Exotic trip to Amazon now cruise to nowhere

By John Lantigua, Palm Beach Post Staff Writer
Saturday, December 27, 2003



They embarked on an exotic cruise that was supposed to include a stop at the former French penal colony on Devil's Island.

Instead they are inmates aboard an impounded ship, anchored in shallow Caribbean waters, hundreds of miles short of their destination. They have given up on receiving a reprieve.

More than 800 passengers aboard the Olympia Voyager, which departed from Port Everglades Dec. 17 on a 16-day Amazon River cruise, have spent the past week anchored off St. Thomas, U.S. Virgin Islands, unable to set sail because of a bankruptcy proceeding.

"Some representatives of a German bank came aboard and took the computers off... including the navigational computers," said Arliss Dennis, 61, a businessman from Lake Worth, one of the passengers. "The ship's owners owe $300 million and they didn't pay the interest. So, here we are."

According to court documents filed in federal court, the creditor is the Kreditanstalt Fur Wiederaufbau, an economic development bank owned by the German government and based in Frankfurt. The bankers want their deutschemarks -- as much as US $4 million in interest -- from the Greek owners of the Royal Olympia Cruise Lines Inc., who recently filed for Chapter 11.

"We've found out that there was a court order on the ship filed on the day we left, but we weren't told that before," Dennis said. "The court said we weren't allowed to dock any place but in U.S. waters. We were originally supposed to stop first at St. Barts on Dec. 18, but instead we came here to St. Thomas on the 19th. They didn't tell us that was going to happen either."

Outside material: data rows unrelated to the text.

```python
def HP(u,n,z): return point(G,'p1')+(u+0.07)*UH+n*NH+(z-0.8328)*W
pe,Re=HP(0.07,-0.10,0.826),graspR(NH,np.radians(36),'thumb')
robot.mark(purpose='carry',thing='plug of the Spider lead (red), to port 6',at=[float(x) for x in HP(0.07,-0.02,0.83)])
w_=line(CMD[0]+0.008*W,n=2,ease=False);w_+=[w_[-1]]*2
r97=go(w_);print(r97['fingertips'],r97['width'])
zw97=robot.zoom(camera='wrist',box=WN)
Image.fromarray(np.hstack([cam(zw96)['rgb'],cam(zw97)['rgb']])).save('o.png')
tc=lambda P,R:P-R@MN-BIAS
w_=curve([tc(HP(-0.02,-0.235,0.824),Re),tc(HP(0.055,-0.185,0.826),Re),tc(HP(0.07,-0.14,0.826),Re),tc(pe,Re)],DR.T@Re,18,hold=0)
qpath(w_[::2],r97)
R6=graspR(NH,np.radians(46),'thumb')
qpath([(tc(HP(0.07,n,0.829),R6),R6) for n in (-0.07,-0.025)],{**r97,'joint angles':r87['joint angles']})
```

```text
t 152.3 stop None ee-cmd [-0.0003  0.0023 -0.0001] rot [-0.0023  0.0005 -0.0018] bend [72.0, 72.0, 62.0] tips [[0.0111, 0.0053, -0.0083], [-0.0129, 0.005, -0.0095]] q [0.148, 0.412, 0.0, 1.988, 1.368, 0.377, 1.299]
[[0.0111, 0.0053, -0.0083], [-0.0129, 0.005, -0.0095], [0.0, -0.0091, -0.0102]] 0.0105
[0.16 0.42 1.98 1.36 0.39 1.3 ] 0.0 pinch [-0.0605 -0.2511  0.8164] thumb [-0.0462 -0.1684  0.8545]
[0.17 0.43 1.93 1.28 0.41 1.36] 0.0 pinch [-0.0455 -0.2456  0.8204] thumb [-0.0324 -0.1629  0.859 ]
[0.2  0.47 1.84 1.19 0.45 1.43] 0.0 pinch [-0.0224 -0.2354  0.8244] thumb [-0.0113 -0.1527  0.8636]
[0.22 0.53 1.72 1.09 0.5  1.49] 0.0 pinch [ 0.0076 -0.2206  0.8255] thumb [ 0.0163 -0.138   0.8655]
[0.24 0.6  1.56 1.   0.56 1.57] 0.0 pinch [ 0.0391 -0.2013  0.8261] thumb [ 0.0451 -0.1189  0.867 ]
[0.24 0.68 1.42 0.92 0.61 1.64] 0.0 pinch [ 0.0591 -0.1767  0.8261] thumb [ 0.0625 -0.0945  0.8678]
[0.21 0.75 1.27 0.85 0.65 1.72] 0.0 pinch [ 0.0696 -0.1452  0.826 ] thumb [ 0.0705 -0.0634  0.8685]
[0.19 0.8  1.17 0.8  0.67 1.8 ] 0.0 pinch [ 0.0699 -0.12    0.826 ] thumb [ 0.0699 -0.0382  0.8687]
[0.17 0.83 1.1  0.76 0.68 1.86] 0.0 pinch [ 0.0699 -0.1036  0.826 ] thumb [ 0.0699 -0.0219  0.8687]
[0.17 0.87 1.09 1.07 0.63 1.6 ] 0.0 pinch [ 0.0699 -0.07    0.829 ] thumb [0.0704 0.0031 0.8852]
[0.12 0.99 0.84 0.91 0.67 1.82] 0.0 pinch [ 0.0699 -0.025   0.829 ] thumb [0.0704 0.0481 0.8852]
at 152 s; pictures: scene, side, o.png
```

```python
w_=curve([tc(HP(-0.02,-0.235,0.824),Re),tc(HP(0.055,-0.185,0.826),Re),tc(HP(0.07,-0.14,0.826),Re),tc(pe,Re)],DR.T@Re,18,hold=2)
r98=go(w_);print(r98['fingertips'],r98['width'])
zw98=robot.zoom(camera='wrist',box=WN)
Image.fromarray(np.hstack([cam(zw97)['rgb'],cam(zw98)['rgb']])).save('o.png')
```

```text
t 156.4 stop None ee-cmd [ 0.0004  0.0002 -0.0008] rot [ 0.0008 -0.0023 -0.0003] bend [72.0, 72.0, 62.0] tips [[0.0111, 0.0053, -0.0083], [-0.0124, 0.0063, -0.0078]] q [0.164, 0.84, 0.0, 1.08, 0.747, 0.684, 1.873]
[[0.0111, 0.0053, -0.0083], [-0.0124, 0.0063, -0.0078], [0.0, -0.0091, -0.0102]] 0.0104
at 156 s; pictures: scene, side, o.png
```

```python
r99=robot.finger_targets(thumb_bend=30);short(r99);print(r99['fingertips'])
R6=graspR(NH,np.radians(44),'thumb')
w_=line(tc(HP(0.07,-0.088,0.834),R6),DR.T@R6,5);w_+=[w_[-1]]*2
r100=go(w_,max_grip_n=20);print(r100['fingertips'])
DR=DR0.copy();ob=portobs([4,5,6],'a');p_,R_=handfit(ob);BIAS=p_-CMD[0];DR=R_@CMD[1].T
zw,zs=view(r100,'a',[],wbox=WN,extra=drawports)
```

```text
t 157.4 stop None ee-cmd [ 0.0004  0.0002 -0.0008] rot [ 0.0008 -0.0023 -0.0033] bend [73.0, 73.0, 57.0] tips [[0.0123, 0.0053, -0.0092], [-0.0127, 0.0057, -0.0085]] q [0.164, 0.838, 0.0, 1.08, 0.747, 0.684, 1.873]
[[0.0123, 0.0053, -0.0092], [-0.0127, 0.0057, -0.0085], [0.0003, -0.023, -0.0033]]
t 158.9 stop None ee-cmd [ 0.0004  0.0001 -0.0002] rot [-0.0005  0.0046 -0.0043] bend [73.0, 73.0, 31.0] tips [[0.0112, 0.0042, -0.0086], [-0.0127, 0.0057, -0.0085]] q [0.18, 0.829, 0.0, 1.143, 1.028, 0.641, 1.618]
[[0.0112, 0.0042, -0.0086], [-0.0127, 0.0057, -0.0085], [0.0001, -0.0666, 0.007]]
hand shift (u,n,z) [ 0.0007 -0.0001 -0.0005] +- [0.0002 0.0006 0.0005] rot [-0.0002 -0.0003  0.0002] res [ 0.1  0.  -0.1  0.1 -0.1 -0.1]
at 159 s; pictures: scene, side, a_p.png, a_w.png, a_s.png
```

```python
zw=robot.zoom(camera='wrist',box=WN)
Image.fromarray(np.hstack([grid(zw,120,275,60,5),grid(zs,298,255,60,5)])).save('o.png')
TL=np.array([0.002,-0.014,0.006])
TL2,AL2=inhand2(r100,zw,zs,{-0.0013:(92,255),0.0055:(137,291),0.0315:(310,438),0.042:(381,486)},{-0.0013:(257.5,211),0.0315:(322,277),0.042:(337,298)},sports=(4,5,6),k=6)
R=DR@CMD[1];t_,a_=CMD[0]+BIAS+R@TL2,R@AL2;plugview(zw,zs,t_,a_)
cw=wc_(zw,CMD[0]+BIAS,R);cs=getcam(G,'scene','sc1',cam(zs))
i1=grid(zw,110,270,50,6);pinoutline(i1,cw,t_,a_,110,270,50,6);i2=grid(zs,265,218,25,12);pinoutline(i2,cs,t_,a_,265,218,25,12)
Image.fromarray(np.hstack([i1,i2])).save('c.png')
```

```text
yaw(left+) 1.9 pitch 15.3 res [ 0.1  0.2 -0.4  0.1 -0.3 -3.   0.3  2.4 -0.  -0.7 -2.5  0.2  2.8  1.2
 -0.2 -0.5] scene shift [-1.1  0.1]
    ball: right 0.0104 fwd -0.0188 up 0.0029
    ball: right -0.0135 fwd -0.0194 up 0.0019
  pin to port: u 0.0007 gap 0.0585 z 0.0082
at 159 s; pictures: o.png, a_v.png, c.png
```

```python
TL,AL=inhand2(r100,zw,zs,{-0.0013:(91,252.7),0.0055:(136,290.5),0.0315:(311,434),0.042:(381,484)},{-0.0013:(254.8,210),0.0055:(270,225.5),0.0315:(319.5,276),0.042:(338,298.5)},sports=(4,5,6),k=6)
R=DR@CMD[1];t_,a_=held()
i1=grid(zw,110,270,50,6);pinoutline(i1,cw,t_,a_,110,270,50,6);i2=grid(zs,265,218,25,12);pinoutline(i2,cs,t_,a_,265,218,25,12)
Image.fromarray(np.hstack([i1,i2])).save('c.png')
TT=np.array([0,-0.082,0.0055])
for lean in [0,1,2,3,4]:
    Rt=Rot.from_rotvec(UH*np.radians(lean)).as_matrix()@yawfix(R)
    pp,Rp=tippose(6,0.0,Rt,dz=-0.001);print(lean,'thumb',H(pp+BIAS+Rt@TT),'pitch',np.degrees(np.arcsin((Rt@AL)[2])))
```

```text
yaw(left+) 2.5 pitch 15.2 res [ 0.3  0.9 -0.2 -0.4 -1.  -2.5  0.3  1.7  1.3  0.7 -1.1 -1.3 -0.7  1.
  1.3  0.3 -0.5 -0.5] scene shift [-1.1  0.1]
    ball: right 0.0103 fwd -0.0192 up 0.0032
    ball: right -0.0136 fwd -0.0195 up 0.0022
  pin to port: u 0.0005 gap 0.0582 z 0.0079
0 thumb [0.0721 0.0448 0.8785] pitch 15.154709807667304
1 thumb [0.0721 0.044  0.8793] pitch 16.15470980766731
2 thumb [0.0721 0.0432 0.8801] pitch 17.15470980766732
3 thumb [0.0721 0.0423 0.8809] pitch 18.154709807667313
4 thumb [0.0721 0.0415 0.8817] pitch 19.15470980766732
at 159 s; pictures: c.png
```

St. Barts is Dutch territory, while St. Thomas is U.S. turf. The cruise company was awaiting a judge's decision that would have allowed the ship to continue south, according to the court documents.

"But the captain made the announcement after dinner, about 10:30 p.m., on the night of Dec. 20, that the judge had ruled against them and that we couldn't move," Dennis said. "We haven't moved since. We're anchored about 60 feet from shore."

Neither representatives of the cruise line nor attorneys for the German bank were available for comment Friday. But a notice posted on the Internet by the ship's owners acknowledged that the Voyager was temporarily waylaid in St. Thomas because problems with creditors. Another ship owned by the company, the Olympia Explorer, had to cancel a cruise scheduled to leave Monday from Los Angeles, headed for Ensenada, Mexico, and the Hawaiian Islands, for the same reason.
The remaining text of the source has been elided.